Actually, blocking the vagus nerve would lead to an increased heart rate. Vagal stimulation causes a decrease in heart rate and blood pressure. In some cases, it can cause a brief syncopal episode. It’s also used as a treatment for patients with certain types of fast heartbeats.
Atropine is a parasympatholytic drug, meaning that it blocks the effects of the parasympathetic nervous system. Parasympathetic stimulation increases salivary, digestive, and excretory functions. It also has an inhibitory effect on the sympathetic nervous system.
As far as the question in the OP. Atropine is a powerful drug, but I don’t know that it would have the effects you’re looking for. We use it on the ambulance for patients with severe bradycardias and patients in certain types of cardiac arrest.
Yes, this action is described on the aforementioned wiki page. However wouldn’t it also affect breathing and various other functions in an adverse? Either way, it would be a performance-enhancing drug, unless you want to perform an imitiation of a heart attack.
Actually, atropine should block bronchoconstriction and mucous production in the lungs, resulting in larger airways and better gas exchange in the lungs. We carry a similar anticholinergic drug called ipratropium for managing asthma and chronic obstructive pulmonary disease.

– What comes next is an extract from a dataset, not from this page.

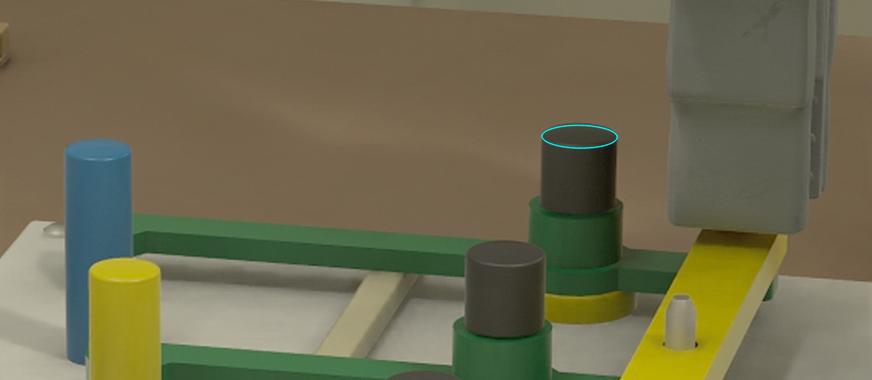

Atropine is chemically similar to scopalomine and hyoscamine, all of which are found in Solanacea spp. plants like belladonna, mandrake, and jimson weed. Therefor, wouldn’t it be more likely to cause one to start hallucinating wildly and become more or less helpless, as do those plants when accidentally or misguidedly ingested?
The Mark I kit is the standard nerve agent antidote, IME. It contains 2 mg of Atropine in an autoinjector. Also note that this would either be given intramuscularly or subcutaneously depending on needle length, if given through clothing, etc. The cite on hallucinations is referring to IV dosages, so the likelihood of hallucinations would be much less with due to the slower absorption through other routes.